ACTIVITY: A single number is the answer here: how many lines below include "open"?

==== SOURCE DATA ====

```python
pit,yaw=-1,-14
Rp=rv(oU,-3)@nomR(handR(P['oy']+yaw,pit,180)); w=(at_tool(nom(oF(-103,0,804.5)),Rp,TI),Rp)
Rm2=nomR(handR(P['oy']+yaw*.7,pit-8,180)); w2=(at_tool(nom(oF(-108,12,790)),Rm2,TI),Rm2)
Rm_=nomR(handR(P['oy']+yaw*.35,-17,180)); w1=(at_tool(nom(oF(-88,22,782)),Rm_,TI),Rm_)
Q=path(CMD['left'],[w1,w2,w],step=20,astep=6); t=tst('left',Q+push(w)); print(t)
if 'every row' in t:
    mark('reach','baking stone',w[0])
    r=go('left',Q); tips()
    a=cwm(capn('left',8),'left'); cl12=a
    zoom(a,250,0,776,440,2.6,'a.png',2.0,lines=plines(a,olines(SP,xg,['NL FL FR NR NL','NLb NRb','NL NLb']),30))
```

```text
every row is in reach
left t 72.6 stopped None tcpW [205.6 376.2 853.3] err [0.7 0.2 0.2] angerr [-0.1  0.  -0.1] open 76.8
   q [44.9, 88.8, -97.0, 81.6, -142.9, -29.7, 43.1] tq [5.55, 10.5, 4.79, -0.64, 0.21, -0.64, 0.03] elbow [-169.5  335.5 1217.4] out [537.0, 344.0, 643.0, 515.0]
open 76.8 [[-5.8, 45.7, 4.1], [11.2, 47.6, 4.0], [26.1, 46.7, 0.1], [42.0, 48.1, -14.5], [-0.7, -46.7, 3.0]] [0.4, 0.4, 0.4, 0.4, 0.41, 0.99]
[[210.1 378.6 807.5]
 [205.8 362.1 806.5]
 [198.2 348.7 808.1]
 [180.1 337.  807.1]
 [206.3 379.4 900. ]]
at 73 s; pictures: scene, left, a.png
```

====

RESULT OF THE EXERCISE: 2